On the good side, the money has never been greater. Earlier this week the Green Bay Packers, as a publicly traded company, were forced to release their financials. They are the only NFL franchise that has to release those numbers, but the most interesting line item here was what the league disperses to NFL teams.

The Packers received $226.4 million from the league's broadcast deals with five networks. All told, it was more than $7 billion among the 32 teams, and that total is up from around $3 billion just five years ago.

According to this website dedicated to the NFL salary cap, each league team's base salary cap is $143.28 million. So, just on TV money alone, NFL teams can cover all player salary expenses with a nice round $83 million left over for incidentals.

The next round of CBA negotiations between league players and management will be quite contentious over those numbers.

The current deal runs through 2020, and on the same fiscal trajectory in terms of players' salaries and broadcast rights, let's follow along.

In 2010, the league split $3 billion among the 32 teams, and because of labor negotiations there was no salary cap. For comparison sake, we'll average the 2009 total of $123 million and the 2011 total of $120 million and set that total at $121.5 million.

In 2015, the league is splitting $7.2 billion among the 32 teams and the base salary cap is at $143.28 million.

The distribution numbers have increased 140 percent for the teams, and the total coin for the players has increased roughly 18 percent.

On that same trajectory, the salary cap would be pegged around $170 million (although it likely would be closer to $200 million), and on the same growth path, TV money would be around $17 billion or more than half a billion dollars per team. Yes, the timing of TV renegotiations plays a big part of that trajectory. Most of the league's TV contracts run through the 2022 season, but at least one comes up much sooner, and how the NFL decides to work its deal with DirectTV could make or break that company.

Sweet Buckets of Green Backs, the NFL is an ATM, and Goodell deserves credit for that.

And he deserves blame for the debacle that has become the handling of discplinary issues.

Goodell's weakness has been an indecisiveness and apparent weakness when dealing with high-profile off-the-field matters.

Be it the serious social issue such as domestic violence with players Ray Rice or Adrian Peterson or the potentially integrity-damaging DefelateGate, it seems every incident gets made worse after the fact.

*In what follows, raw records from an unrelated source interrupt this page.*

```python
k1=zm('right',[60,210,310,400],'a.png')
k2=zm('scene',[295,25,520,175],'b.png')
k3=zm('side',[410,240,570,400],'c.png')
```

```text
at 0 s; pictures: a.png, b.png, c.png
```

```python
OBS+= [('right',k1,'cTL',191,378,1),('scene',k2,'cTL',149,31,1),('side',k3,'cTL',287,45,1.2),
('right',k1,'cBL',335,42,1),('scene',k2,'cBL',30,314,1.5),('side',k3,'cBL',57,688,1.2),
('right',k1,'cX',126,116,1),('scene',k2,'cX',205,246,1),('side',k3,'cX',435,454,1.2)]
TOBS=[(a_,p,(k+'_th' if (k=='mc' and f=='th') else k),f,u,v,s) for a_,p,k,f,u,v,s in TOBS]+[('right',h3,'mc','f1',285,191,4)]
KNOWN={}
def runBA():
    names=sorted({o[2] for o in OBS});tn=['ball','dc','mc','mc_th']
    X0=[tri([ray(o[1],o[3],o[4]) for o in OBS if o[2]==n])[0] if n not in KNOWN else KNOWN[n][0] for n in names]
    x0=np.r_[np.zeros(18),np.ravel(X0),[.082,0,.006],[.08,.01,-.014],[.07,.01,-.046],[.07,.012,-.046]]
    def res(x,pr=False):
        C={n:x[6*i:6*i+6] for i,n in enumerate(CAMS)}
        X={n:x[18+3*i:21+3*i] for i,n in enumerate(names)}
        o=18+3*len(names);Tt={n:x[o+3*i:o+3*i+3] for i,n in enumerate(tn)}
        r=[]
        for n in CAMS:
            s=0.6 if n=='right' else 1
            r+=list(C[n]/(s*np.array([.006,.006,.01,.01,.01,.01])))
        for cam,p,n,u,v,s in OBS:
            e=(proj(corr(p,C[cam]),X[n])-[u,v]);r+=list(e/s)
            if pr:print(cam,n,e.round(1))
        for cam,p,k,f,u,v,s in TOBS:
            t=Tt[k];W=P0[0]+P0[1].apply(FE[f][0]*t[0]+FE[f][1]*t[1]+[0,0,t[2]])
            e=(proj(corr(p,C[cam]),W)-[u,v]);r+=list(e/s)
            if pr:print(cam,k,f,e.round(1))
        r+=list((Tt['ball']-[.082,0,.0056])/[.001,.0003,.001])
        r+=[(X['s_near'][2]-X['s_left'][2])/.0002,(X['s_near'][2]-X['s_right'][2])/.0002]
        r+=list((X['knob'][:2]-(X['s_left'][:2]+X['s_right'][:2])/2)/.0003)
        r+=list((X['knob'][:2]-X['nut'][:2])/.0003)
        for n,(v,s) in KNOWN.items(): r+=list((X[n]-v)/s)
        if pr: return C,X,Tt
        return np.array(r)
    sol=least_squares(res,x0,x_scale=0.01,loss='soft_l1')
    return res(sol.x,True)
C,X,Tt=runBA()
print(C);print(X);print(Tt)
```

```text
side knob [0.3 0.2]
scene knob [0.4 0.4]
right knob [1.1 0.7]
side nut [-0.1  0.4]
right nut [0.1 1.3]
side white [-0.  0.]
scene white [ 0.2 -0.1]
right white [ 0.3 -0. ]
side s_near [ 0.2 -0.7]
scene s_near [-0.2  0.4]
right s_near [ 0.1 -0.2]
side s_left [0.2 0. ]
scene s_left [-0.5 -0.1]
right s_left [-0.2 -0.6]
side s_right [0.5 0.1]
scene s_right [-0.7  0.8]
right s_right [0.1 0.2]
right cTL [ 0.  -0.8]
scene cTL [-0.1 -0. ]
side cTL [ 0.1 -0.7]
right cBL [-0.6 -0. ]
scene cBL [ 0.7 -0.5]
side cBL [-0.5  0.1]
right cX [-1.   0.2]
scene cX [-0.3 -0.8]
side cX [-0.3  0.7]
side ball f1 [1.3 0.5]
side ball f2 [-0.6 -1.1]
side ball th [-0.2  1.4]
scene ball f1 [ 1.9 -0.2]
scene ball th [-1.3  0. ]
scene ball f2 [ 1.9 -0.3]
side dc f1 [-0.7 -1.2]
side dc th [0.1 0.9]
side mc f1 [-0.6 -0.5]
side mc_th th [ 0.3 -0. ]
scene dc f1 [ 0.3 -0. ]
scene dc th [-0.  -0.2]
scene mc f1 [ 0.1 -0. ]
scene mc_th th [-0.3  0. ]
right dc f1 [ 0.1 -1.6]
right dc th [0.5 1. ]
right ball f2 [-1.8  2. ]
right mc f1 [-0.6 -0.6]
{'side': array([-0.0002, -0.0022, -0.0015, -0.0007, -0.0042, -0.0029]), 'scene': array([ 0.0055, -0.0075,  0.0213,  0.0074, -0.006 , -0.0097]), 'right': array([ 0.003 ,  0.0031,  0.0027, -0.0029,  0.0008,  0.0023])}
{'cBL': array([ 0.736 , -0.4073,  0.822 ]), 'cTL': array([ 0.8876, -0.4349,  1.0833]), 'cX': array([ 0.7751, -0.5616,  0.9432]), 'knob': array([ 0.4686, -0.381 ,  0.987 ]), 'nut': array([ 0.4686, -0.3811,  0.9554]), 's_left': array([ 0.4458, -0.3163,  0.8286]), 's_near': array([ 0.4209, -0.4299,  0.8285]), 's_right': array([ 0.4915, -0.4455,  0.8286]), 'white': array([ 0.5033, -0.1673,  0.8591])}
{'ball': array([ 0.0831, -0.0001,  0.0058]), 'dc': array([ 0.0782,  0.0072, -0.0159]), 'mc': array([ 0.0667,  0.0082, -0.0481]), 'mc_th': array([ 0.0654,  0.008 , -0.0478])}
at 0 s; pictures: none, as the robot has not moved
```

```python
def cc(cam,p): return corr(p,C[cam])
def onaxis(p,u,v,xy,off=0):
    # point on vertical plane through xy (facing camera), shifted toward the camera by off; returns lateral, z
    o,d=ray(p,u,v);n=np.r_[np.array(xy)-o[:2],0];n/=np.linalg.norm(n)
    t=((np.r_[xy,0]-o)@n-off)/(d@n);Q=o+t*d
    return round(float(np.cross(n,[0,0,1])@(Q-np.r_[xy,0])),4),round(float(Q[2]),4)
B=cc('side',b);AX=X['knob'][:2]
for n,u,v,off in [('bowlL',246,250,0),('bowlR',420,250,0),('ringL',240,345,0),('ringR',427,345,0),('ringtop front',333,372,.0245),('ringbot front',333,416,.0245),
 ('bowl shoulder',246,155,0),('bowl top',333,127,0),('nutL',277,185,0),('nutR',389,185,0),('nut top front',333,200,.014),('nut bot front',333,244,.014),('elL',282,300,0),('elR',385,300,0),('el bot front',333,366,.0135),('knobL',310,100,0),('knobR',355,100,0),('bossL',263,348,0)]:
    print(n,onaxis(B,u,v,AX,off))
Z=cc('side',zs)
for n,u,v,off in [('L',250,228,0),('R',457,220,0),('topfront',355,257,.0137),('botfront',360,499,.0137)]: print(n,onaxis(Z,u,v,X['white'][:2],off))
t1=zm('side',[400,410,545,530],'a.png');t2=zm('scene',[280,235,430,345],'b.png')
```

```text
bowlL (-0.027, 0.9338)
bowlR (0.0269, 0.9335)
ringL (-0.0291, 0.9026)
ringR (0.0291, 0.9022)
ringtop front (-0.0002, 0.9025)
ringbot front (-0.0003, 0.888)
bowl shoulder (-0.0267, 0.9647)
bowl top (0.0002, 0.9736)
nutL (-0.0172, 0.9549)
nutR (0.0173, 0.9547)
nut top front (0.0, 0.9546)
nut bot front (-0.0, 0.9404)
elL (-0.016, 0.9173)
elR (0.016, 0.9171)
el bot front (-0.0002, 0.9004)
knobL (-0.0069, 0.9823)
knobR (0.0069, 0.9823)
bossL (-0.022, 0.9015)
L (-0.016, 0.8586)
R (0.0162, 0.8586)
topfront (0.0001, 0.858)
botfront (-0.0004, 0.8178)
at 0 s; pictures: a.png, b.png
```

Take Goodell's foot-dragging with the DeflateGate ruling on Tom Brady. Brady was suspended for four games for his alleged role in the much ballyhooed affair in which the Patriots had under-inflated footballs. The options are not universally appealing for Goodell, but the longer it drags the more the longer the spotlight shines.

Here's what Goodell has in front of him for DeflateGate:

Option one: Keep the suspension at four games, which would appease some high-powered owners who according to reports want to make the Patriots pay a price for this. It would mean Brady would sue the league in federal court, which no one in this scenario wants. And in the court of public appeal, how well would Brady's four-game suspension play since it would be the same as what Greg Hardy officially got for his domestic violence troubles?

Option two: Drop it down to two games and negotiate with Brady not to sue. That will anger some of the owners who believe Goodell and Patriots owner Bob Kraft spend a little too much time together. It also may not be enough for the players' association, which has said it wants Brady to be exonerated. Plus the union would love a chance to sue in court and test the legal definition and limits of Goodell being the giver of punishment and then the appeal court on whether his first decision was just.

Option three: Drop it to bagel, and let the entire world bellyache from on high about Goodell's relationship with New England. Goodell couldn't care less about what the public thinks, but the owners are swirling and this option could very well cost Roger his job.

And the fact that a guy who has more than doubled the league's TV revenue in five years could be in trouble seems surreal.